With the Yanks and Baltimore both winnng, we are now 10.5 games back from the division lead, and 6.5 games back from the wildcard.
Only Detroit has a worse record than we do. Although, to be fair, we're clustered with 2 or 3 games of 5 AL teams. Given the two games against the Braves, a sweep would be fantastic (and not impossible.)
After @ATL (2), we face:
@ TEX (3)
HOU (3)
SEA (4)
@ CWS (3)
BAL (5)
CIN (2)
All of these are sub .500 teams, except HOU. 22 games total.
So if you were going to design a schedule for a struggling team to get back on track with, before facing more AL East opponents, this would be it. The Sox are currently 10-19. To get to .500 (ish), they'd need to go 15-6. But if they blow the ATL series, they'd have to go 17-4 the rest of the way.
If they bumble to a .500 (ish) record agains these teams, and we hit the game 50 (ish) zone with a record of 22-30. . .I think they're likely done, regardless of the quality of play and individual player-performance renaissances we may see.

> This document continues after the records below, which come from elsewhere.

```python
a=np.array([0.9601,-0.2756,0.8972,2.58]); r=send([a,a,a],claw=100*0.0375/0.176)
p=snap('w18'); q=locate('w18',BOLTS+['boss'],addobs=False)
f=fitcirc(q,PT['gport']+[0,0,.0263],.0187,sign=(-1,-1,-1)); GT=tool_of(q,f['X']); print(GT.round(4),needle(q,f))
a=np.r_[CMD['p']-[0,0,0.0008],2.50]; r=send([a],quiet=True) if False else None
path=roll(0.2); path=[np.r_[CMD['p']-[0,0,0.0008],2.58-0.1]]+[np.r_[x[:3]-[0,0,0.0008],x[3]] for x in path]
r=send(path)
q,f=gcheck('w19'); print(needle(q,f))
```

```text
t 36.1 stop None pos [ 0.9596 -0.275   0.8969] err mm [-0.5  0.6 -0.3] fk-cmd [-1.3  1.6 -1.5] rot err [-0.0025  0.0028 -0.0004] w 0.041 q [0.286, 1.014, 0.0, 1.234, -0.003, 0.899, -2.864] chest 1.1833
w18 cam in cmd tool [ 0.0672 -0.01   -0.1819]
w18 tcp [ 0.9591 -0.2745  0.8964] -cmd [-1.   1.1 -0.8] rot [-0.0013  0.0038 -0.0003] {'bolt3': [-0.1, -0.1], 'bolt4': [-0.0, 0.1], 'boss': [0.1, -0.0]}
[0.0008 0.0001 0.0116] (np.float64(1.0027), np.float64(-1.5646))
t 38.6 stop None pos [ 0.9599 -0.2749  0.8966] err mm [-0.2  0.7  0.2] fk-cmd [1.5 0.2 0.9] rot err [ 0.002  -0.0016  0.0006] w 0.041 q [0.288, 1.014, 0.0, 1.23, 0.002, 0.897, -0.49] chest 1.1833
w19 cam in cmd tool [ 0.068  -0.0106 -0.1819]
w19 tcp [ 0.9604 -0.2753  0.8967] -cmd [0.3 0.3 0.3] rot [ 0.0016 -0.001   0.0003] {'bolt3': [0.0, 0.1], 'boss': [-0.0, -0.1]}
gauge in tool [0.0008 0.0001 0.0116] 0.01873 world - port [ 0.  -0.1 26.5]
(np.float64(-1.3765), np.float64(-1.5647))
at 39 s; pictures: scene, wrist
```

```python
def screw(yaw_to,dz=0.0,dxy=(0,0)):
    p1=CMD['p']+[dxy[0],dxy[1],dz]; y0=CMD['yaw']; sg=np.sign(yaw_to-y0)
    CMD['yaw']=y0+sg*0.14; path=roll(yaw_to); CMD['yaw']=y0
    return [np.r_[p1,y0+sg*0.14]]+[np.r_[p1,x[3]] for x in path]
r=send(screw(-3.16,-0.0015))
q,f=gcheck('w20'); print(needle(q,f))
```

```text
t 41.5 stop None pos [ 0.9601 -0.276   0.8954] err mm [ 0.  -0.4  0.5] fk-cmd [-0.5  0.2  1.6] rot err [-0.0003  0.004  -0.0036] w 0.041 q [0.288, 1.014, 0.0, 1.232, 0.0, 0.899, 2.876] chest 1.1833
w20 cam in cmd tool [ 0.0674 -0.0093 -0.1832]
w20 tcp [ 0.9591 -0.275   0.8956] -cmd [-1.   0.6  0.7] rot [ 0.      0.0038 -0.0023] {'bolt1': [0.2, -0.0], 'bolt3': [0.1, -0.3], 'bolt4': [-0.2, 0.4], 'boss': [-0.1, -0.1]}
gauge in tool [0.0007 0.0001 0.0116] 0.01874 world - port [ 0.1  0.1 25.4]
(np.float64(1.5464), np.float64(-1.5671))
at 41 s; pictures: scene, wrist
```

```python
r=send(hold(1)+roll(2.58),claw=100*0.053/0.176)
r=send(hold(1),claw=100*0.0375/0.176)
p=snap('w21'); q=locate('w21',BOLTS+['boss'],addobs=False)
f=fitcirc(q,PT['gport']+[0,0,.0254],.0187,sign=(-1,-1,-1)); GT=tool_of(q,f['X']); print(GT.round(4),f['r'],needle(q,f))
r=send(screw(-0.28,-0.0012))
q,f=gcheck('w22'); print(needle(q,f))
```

Of those potential renaissances, the hitting would have to get unstuck somhow, and there's a bit of fungibility there. Hernandez/whomever and Story/whomever need to provide a strong 1-5 at minimum. As far as pitching, we'd have to assume Sale and/or Paxton would be available and competent in a summer-run. But to get there, we really need the good Pivetta going forward. Barnes coming around would be nice but not necessary. . .with the cavet that like JBJ, Franchy, Dalbec, etc. the team can only carry X number of "high upside reclaimation projects" at any given time. And right now, they're carryng too many.